01/02/2026
Wisdom beyond learning.
Story of a direct experience of Insight from within.
One fantastic tale that nicely illustrates the difference between the second-hand doctrine of authority, the intellectual way of the masculine mind, and the feminine mystery of mounting your mystic vehicle of direct intuitive awareness, transcendent illumination directly from the Soul, is the ancient legend of Hui-Neng, who was an illiterate woodchopper.
He was standing one day at the door of a private home, waiting for an order when he overheard someone inside intoning the verses of the Heart Sutra 'All is emptiness,' is what he heard, 'the very form is emptiness, no clouds, no world.' And, immediately illuminated, he got it.
‘So he goes to a monastery, leaving his mother and all behind. Well, he can’t even read Chinese let alone Sanskrit, so he is put to work in the kitchen. The young monks are under the discipline of an abbot, and the abbot is getting old; it is time for him to retire. And so he sets up a little contest; anyone who can write four verses summing up Buddhism and give the most elucidating exposition of Buddhism will be the next abbot. So there was a young man in the monastery that everybody knew was going to be the great one, and he wrote on the wall;
'The body is the tree of illumination,
The mind is a mirror bright,
The mind is a mirror through which illumination is achieved.

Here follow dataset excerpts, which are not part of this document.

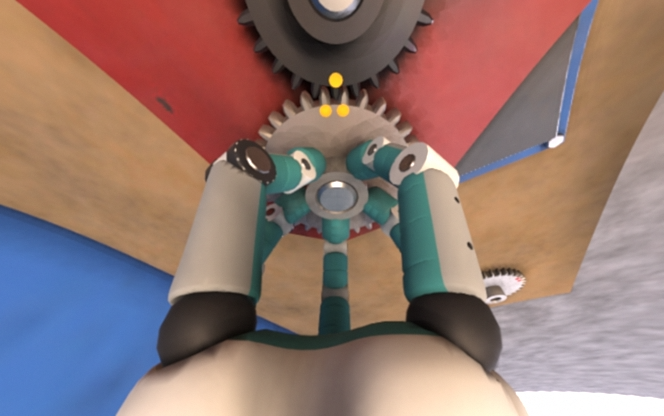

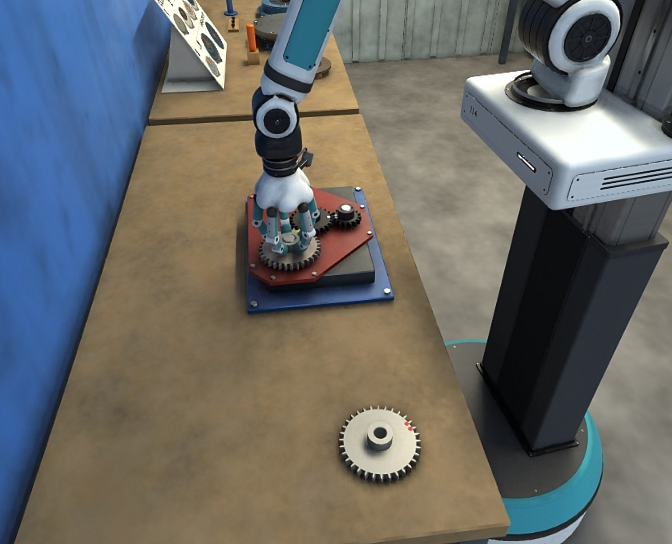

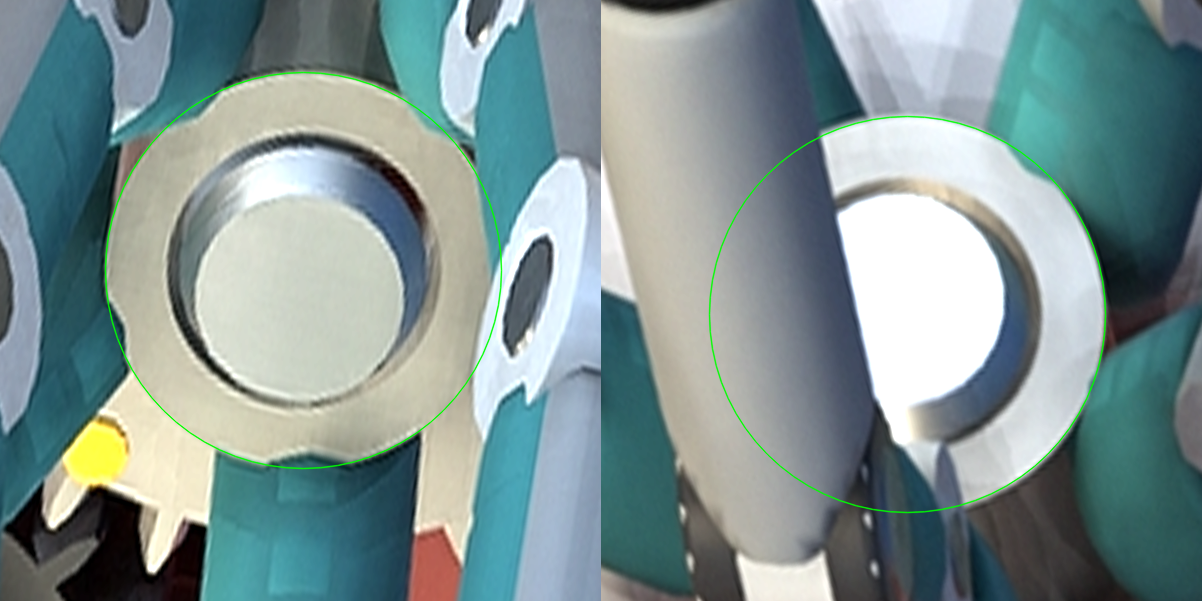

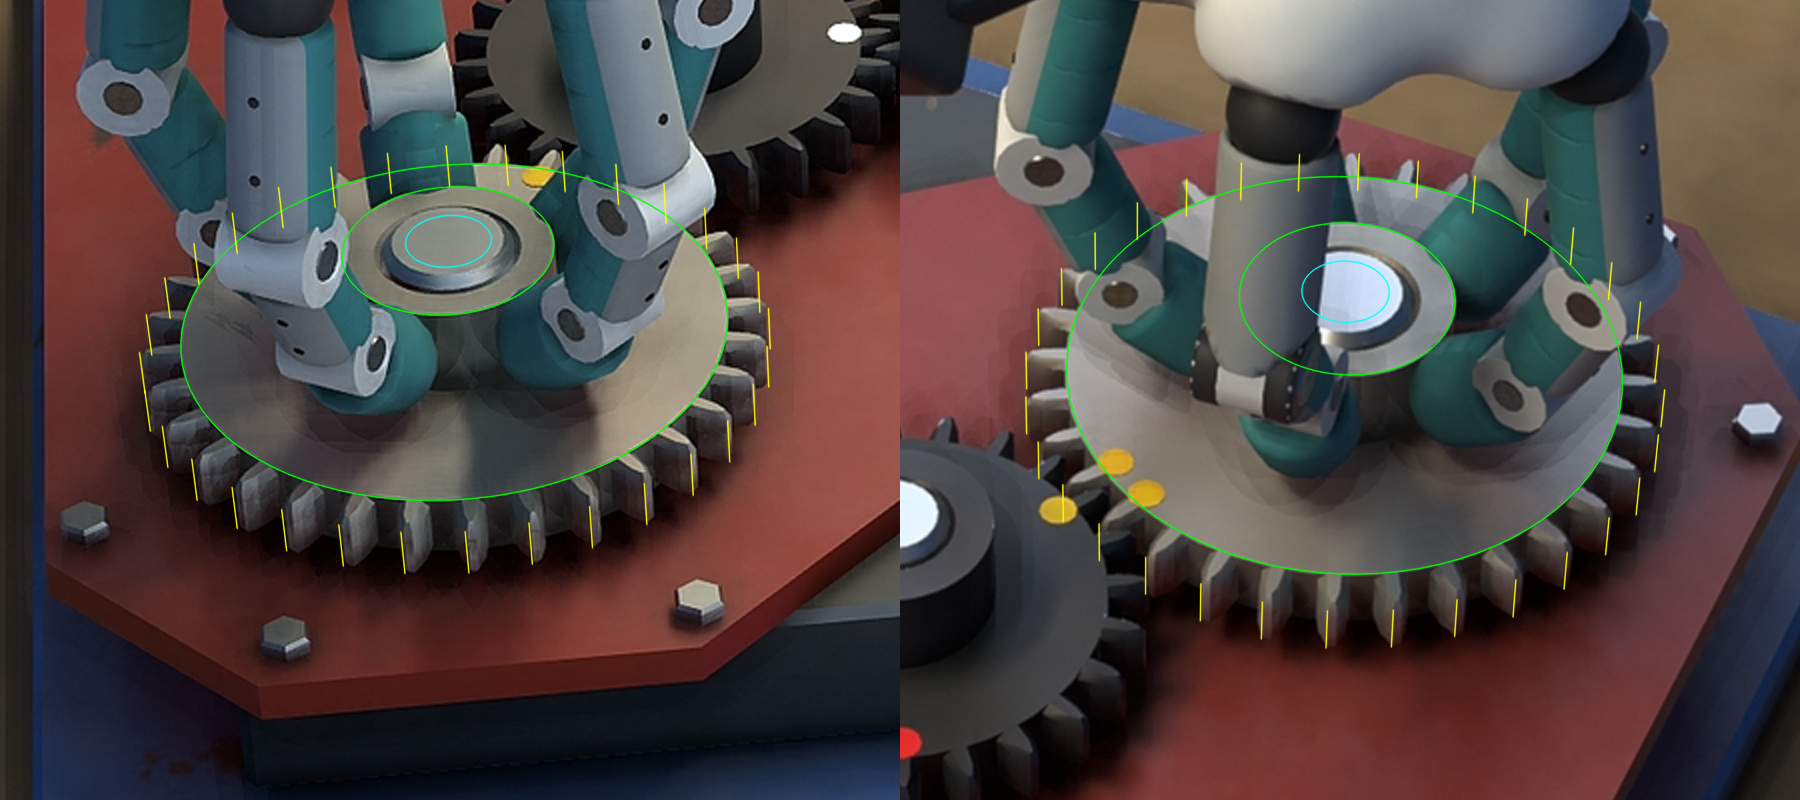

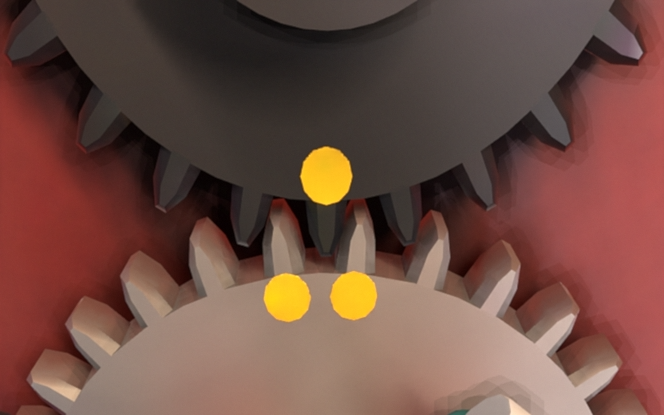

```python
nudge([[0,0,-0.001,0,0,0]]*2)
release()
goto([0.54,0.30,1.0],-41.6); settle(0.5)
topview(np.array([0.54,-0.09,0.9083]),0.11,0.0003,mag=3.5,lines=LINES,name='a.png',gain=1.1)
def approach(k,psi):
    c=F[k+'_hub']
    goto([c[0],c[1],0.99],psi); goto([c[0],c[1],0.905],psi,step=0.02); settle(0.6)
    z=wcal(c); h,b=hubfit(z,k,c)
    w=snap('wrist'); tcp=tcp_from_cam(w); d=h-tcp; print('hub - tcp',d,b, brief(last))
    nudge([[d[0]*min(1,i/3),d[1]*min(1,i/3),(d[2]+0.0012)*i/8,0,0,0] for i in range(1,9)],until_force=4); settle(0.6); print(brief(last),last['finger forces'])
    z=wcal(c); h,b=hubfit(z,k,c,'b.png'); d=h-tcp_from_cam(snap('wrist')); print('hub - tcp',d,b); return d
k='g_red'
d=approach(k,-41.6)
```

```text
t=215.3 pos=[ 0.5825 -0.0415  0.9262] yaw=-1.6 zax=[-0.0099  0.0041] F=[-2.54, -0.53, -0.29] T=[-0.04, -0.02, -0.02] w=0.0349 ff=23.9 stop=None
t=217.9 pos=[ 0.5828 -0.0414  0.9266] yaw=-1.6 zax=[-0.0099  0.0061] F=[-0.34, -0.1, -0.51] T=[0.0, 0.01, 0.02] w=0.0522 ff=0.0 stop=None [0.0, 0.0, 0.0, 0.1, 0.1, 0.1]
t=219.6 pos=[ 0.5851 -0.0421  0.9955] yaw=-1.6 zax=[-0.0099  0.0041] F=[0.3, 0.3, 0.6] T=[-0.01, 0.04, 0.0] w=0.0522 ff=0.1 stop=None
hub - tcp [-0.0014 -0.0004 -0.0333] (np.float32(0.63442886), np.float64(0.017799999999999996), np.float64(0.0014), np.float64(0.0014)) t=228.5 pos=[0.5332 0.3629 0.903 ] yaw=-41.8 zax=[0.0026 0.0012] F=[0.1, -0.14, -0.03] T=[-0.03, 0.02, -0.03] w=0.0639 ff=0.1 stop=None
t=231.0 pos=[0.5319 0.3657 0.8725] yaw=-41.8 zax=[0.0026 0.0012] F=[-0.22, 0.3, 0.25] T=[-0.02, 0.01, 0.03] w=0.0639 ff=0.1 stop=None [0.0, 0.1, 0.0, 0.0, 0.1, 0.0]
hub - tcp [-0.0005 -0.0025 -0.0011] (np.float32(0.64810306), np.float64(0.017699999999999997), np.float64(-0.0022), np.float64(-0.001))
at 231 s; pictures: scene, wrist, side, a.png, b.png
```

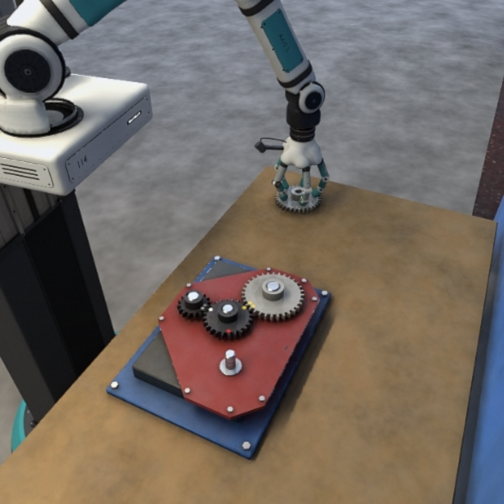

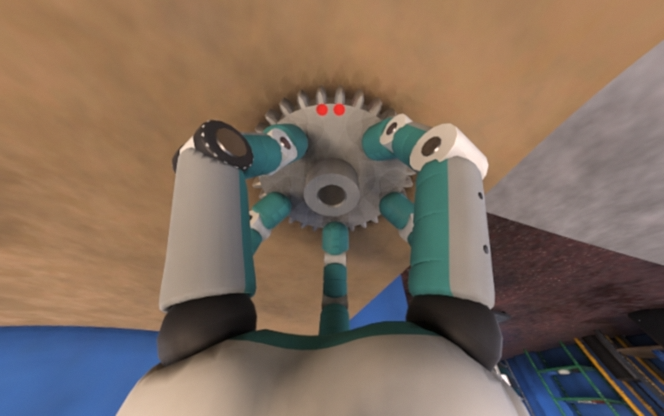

Always keep it dusted clean lest dust on it alight.'
Hui-Neng comes out from the kitchen and asks his friend to read him that, and the friend reads it, and he says, “Now write this”;
'The body is not the Bodhi Tree.
The mind no mirror bright.
Since nothing is there,
On what should what dust alight?'
Well, this is really one step closer to the ultimate doctrine. When the abbot came down the next morning, all the monks were jabber, jabber, jabbering. No one knew who had written that on the wall. And the abbot pretended to be very angry, and he took his slipper and wiped it off. The young monks went through their day. Then that evening the abbot calls Hui-Neng to him and says. “Come up here. Here are the robes of office. Here is the begging bowl of the patriarch. Go away.”
‘Hui-Neng became the founder of a Southern School of ‘abrupt teaching’ based on the realization that Buddha-knowledge is achieved intuitively, by sudden insight. For this, however, the disciplines of a monastery are not only unnecessary but even possibly a hindrance, and such a doctrine, as the old abbot recognised, would discredit and finally undermine the entire monastic system. Hence his warning to disappear.’